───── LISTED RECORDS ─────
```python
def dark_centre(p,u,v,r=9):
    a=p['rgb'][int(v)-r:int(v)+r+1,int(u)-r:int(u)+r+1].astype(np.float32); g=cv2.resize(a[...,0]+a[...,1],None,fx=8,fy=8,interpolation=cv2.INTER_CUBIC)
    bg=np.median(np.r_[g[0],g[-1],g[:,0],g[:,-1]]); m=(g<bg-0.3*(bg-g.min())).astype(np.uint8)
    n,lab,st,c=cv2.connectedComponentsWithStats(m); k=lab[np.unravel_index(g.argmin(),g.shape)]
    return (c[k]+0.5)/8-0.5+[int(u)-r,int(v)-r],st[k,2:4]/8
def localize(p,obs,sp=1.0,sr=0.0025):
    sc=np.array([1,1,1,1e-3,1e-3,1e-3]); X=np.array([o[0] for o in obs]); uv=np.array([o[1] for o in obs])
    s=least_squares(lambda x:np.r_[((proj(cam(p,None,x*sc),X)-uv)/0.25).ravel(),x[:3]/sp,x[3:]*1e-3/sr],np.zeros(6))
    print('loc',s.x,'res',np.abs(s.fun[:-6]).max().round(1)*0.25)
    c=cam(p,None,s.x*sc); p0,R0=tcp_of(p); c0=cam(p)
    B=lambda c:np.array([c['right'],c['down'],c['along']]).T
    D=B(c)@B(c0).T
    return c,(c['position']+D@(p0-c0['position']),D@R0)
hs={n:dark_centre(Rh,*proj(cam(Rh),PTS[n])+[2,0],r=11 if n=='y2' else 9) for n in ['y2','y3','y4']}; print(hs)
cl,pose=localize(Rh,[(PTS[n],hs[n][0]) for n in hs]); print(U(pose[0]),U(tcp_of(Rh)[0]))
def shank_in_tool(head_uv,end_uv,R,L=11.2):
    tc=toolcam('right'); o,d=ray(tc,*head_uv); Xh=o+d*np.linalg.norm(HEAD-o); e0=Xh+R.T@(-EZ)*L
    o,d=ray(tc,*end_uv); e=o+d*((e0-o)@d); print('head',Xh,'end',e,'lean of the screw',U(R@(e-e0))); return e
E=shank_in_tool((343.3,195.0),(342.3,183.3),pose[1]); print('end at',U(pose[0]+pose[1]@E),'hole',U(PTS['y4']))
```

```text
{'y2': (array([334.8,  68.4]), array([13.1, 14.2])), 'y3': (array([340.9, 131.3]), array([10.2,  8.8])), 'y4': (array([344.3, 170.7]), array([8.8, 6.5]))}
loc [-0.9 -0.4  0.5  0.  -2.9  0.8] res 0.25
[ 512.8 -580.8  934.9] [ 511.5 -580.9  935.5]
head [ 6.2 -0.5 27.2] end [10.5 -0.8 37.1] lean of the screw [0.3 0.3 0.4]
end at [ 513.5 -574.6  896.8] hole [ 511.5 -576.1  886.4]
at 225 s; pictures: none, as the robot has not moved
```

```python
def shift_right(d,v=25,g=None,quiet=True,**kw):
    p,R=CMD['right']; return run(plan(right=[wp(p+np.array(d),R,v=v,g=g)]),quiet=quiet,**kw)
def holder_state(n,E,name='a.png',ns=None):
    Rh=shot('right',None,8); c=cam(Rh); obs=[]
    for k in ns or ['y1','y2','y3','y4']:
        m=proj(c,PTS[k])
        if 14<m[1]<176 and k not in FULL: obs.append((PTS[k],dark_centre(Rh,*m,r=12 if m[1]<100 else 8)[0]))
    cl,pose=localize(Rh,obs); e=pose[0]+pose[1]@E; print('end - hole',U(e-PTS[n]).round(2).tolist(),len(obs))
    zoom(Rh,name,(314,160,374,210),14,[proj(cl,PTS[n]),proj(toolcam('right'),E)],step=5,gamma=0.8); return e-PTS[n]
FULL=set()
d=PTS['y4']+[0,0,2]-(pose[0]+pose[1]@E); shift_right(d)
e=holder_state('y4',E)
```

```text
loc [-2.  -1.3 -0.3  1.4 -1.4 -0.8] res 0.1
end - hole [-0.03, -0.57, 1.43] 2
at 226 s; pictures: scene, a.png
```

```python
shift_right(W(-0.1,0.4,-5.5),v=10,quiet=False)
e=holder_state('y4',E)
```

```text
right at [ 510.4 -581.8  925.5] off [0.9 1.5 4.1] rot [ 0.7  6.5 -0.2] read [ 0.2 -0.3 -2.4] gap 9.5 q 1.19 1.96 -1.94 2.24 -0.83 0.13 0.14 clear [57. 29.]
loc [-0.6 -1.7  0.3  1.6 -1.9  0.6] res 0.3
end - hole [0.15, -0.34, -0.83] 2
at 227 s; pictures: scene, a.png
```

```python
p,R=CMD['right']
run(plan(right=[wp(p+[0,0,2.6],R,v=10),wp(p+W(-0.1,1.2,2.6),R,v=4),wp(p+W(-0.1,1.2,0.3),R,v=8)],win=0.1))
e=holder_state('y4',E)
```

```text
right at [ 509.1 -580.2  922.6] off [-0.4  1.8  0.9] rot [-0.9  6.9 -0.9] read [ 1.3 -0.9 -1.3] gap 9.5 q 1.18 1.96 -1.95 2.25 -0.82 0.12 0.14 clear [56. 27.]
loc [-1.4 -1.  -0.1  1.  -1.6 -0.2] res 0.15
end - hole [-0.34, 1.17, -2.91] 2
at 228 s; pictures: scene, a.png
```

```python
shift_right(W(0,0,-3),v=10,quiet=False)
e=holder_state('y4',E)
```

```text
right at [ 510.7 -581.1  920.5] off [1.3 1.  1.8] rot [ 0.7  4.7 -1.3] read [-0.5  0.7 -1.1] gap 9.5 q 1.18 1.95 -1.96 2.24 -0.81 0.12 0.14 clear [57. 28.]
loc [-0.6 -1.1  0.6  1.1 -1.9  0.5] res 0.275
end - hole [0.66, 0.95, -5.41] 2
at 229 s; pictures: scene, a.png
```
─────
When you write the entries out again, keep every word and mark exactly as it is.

```python
def dark_centre(p,u,v,r=9):
    a=p['rgb'][int(v)-r:int(v)+r+1,int(u)-r:int(u)+r+1].astype(np.float32); g=cv2.resize(a[...,0]+a[...,1],None,fx=8,fy=8,interpolation=cv2.INTER_CUBIC)
    bg=np.median(np.r_[g[0],g[-1],g[:,0],g[:,-1]]); m=(g<bg-0.3*(bg-g.min())).astype(np.uint8)
    n,lab,st,c=cv2.connectedComponentsWithStats(m); k=lab[np.unravel_index(g.argmin(),g.shape)]
    return (c[k]+0.5)/8-0.5+[int(u)-r,int(v)-r],st[k,2:4]/8
def localize(p,obs,sp=1.0,sr=0.0025):
    sc=np.array([1,1,1,1e-3,1e-3,1e-3]); X=np.array([o[0] for o in obs]); uv=np.array([o[1] for o in obs])
    s=least_squares(lambda x:np.r_[((proj(cam(p,None,x*sc),X)-uv)/0.25).ravel(),x[:3]/sp,x[3:]*1e-3/sr],np.zeros(6))
    print('loc',s.x,'res',np.abs(s.fun[:-6]).max().round(1)*0.25)
    c=cam(p,None,s.x*sc); p0,R0=tcp_of(p); c0=cam(p)
    B=lambda c:np.array([c['right'],c['down'],c['along']]).T
    D=B(c)@B(c0).T
    return c,(c['position']+D@(p0-c0['position']),D@R0)
hs={n:dark_centre(Rh,*proj(cam(Rh),PTS[n])+[2,0],r=11 if n=='y2' else 9) for n in ['y2','y3','y4']}; print(hs)
cl,pose=localize(Rh,[(PTS[n],hs[n][0]) for n in hs]); print(U(pose[0]),U(tcp_of(Rh)[0]))
def shank_in_tool(head_uv,end_uv,R,L=11.2):
    tc=toolcam('right'); o,d=ray(tc,*head_uv); Xh=o+d*np.linalg.norm(HEAD-o); e0=Xh+R.T@(-EZ)*L
    o,d=ray(tc,*end_uv); e=o+d*((e0-o)@d); print('head',Xh,'end',e,'lean of the screw',U(R@(e-e0))); return e
E=shank_in_tool((343.3,195.0),(342.3,183.3),pose[1]); print('end at',U(pose[0]+pose[1]@E),'hole',U(PTS['y4']))
```

```text
{'y2': (array([334.8,  68.4]), array([13.1, 14.2])), 'y3': (array([340.9, 131.3]), array([10.2,  8.8])), 'y4': (array([344.3, 170.7]), array([8.8, 6.5]))}
loc [-0.9 -0.4  0.5  0.  -2.9  0.8] res 0.25
[ 512.8 -580.8  934.9] [ 511.5 -580.9  935.5]
head [ 6.2 -0.5 27.2] end [10.5 -0.8 37.1] lean of the screw [0.3 0.3 0.4]
end at [ 513.5 -574.6  896.8] hole [ 511.5 -576.1  886.4]
at 225 s; pictures: none, as the robot has not moved
```

```python
def shift_right(d,v=25,g=None,quiet=True,**kw):
    p,R=CMD['right']; return run(plan(right=[wp(p+np.array(d),R,v=v,g=g)]),quiet=quiet,**kw)
def holder_state(n,E,name='a.png',ns=None):
    Rh=shot('right',None,8); c=cam(Rh); obs=[]
    for k in ns or ['y1','y2','y3','y4']:
        m=proj(c,PTS[k])
        if 14<m[1]<176 and k not in FULL: obs.append((PTS[k],dark_centre(Rh,*m,r=12 if m[1]<100 else 8)[0]))
    cl,pose=localize(Rh,obs); e=pose[0]+pose[1]@E; print('end - hole',U(e-PTS[n]).round(2).tolist(),len(obs))
    zoom(Rh,name,(314,160,374,210),14,[proj(cl,PTS[n]),proj(toolcam('right'),E)],step=5,gamma=0.8); return e-PTS[n]
FULL=set()
d=PTS['y4']+[0,0,2]-(pose[0]+pose[1]@E); shift_right(d)
e=holder_state('y4',E)
```

```text
loc [-2.  -1.3 -0.3  1.4 -1.4 -0.8] res 0.1
end - hole [-0.03, -0.57, 1.43] 2
at 226 s; pictures: scene, a.png
```

```python
shift_right(W(-0.1,0.4,-5.5),v=10,quiet=False)
e=holder_state('y4',E)
```

```text
right at [ 510.4 -581.8  925.5] off [0.9 1.5 4.1] rot [ 0.7  6.5 -0.2] read [ 0.2 -0.3 -2.4] gap 9.5 q 1.19 1.96 -1.94 2.24 -0.83 0.13 0.14 clear [57. 29.]
loc [-0.6 -1.7  0.3  1.6 -1.9  0.6] res 0.3
end - hole [0.15, -0.34, -0.83] 2
at 227 s; pictures: scene, a.png
```

```python
p,R=CMD['right']
run(plan(right=[wp(p+[0,0,2.6],R,v=10),wp(p+W(-0.1,1.2,2.6),R,v=4),wp(p+W(-0.1,1.2,0.3),R,v=8)],win=0.1))
e=holder_state('y4',E)
```

```text
right at [ 509.1 -580.2  922.6] off [-0.4  1.8  0.9] rot [-0.9  6.9 -0.9] read [ 1.3 -0.9 -1.3] gap 9.5 q 1.18 1.96 -1.95 2.25 -0.82 0.12 0.14 clear [56. 27.]
loc [-1.4 -1.  -0.1  1.  -1.6 -0.2] res 0.15
end - hole [-0.34, 1.17, -2.91] 2
at 228 s; pictures: scene, a.png
```

```python
shift_right(W(0,0,-3),v=10,quiet=False)
e=holder_state('y4',E)
```

```text
right at [ 510.7 -581.1  920.5] off [1.3 1.  1.8] rot [ 0.7  4.7 -1.3] read [-0.5  0.7 -1.1] gap 9.5 q 1.18 1.95 -1.96 2.24 -0.81 0.12 0.14 clear [57. 28.]
loc [-0.6 -1.1  0.6  1.1 -1.9  0.5] res 0.275
end - hole [0.66, 0.95, -5.41] 2
at 229 s; pictures: scene, a.png
```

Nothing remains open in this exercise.